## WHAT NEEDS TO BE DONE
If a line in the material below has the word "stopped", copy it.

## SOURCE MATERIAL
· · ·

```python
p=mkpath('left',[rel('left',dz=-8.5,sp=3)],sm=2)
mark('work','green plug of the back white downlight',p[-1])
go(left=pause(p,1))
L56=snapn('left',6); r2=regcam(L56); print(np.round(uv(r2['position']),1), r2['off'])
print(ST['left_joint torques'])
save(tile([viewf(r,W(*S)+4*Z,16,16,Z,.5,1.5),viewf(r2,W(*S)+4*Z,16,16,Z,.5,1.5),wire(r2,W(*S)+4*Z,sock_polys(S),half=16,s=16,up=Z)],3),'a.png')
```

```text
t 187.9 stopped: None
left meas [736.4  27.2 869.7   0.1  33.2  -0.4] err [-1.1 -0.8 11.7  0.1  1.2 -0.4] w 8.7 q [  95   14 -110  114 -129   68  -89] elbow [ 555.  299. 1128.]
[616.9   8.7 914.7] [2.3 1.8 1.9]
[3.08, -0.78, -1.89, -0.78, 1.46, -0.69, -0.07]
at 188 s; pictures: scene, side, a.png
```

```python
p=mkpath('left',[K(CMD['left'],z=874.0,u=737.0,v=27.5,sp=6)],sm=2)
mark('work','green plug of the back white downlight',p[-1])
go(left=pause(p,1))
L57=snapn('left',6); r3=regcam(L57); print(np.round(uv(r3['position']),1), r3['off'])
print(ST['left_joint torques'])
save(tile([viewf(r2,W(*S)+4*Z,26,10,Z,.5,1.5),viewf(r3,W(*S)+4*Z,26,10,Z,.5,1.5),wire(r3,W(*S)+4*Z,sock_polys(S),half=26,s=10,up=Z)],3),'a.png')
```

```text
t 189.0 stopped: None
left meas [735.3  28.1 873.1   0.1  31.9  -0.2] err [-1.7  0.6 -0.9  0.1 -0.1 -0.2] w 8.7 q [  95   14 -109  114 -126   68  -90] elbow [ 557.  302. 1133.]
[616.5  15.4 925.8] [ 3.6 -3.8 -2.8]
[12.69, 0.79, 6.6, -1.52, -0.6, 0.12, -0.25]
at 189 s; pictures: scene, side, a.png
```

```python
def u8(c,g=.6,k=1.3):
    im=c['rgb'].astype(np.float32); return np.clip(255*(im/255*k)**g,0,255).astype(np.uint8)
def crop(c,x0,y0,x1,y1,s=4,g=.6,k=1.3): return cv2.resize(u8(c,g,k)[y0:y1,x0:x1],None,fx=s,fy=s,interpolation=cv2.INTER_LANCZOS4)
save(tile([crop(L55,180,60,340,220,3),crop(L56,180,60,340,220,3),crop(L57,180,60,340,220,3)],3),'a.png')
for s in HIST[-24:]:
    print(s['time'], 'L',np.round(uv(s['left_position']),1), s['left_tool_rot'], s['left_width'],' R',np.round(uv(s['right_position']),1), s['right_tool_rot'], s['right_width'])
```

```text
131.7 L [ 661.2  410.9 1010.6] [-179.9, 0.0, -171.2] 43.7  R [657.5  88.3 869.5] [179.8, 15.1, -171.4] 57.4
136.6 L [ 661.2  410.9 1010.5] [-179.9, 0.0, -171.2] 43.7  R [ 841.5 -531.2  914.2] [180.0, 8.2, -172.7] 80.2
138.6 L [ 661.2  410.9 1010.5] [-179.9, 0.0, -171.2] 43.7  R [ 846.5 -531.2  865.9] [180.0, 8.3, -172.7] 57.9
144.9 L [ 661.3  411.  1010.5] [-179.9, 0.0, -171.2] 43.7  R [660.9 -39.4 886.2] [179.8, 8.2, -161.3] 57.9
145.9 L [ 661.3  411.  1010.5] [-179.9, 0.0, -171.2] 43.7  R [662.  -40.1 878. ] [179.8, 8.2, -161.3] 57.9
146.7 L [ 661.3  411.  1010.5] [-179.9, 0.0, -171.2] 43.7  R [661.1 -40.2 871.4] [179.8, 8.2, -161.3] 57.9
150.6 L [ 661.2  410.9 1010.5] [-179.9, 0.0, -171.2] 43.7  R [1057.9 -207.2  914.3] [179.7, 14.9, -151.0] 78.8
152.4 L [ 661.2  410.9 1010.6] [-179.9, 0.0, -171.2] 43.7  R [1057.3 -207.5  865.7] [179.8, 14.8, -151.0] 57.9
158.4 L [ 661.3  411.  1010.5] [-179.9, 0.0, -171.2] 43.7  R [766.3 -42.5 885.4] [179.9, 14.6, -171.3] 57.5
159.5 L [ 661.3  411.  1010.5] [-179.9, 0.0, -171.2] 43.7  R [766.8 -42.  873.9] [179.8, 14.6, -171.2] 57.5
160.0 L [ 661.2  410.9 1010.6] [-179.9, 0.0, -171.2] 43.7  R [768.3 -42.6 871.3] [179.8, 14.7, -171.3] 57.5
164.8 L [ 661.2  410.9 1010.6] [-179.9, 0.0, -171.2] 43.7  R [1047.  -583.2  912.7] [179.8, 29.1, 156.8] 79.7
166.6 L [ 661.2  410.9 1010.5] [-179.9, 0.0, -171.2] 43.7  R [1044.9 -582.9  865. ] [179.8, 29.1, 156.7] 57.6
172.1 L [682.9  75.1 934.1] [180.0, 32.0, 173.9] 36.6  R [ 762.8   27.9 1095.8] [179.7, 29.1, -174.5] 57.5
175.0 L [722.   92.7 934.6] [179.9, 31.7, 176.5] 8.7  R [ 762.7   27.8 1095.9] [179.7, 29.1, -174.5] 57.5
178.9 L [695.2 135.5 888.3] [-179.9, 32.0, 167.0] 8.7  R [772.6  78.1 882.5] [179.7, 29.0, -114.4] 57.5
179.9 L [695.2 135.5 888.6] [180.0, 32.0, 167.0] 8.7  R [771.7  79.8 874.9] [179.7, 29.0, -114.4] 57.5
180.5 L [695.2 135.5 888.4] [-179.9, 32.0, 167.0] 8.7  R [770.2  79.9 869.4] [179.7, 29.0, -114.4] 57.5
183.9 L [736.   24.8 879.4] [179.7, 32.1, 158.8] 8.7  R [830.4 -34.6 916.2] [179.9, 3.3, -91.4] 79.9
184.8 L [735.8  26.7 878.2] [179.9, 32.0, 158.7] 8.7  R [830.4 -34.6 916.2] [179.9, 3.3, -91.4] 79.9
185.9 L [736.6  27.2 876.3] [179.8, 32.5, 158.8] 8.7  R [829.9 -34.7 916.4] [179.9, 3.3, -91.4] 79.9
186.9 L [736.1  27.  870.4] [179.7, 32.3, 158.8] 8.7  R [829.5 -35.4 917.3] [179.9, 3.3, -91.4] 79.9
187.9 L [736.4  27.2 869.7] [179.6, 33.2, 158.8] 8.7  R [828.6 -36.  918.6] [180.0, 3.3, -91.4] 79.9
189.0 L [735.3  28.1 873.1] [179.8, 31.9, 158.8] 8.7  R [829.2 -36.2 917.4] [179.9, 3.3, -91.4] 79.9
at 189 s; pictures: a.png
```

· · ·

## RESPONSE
t 187.9 stopped: None
t 189.0 stopped: None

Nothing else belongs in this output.